Aplicado a la enseñanza de la historia, la premisa de «inventar o errar» es una falacia, porque aquí imaginar no es descubrir, sino engañar, y porque la mentira nunca puede ser acertar, sino confundir para dominar.

La historia fabulada

Uno de los novelistas más interesantes de la Venezuela de los años 70 y 80 es sin duda el doctor Francisco Herrera Luque, un psiquiatra que hizo un recorrido por la historia de Venezuela mediante personajes y situaciones imaginadas.
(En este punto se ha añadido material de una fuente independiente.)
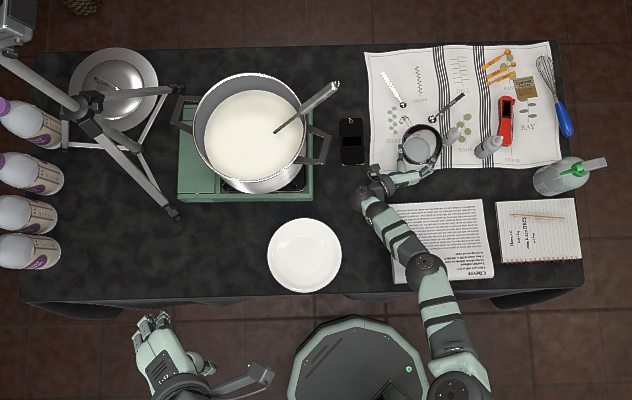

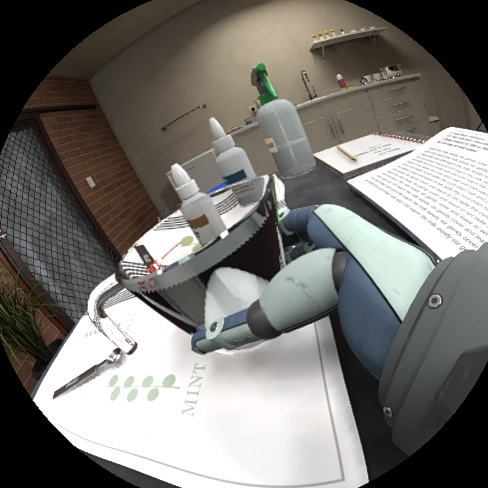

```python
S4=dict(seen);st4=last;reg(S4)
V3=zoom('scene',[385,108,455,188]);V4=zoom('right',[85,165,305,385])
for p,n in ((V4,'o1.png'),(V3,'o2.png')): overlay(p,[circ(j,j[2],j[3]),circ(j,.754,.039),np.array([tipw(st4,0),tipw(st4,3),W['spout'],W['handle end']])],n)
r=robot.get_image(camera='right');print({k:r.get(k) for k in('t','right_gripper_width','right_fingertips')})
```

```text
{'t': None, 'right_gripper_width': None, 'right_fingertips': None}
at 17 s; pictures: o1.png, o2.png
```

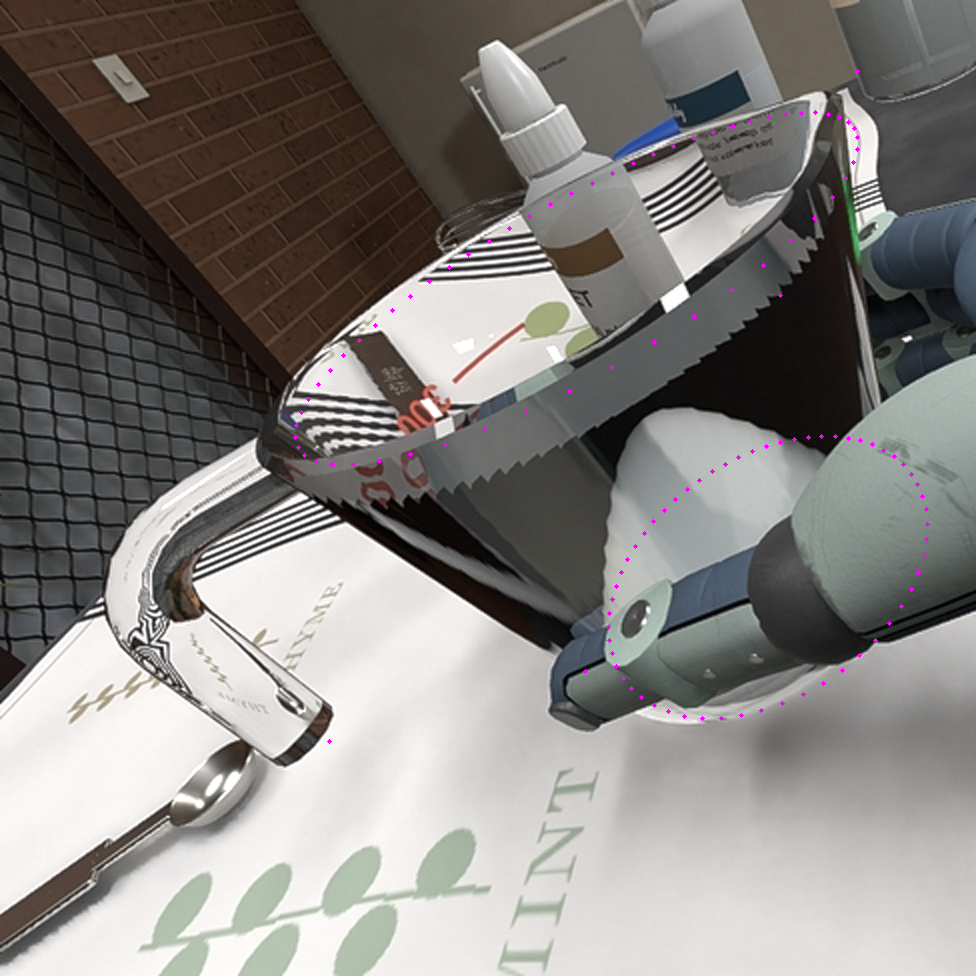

Partiendo de la leyenda negra en su ensayo psiquiátrico Viajeros de Indias, en la que el «octavo pasajero» en las naos colombinas no era un alien, sino el gen de la locura, Herrera Luque llega al puerto de epifanías hispanistas con La luna de Fausto, donde compara las visiones de imperio depredador de los banqueros alemanes, a los que Carlos I de entregó la «isla de Venezuela», con la de los conquistadores castellanos, como Juan de Villegas, que no creían en la existencia de El Dorado, sino que querían replicar la patria europea en las nuevas tierras descubiertas.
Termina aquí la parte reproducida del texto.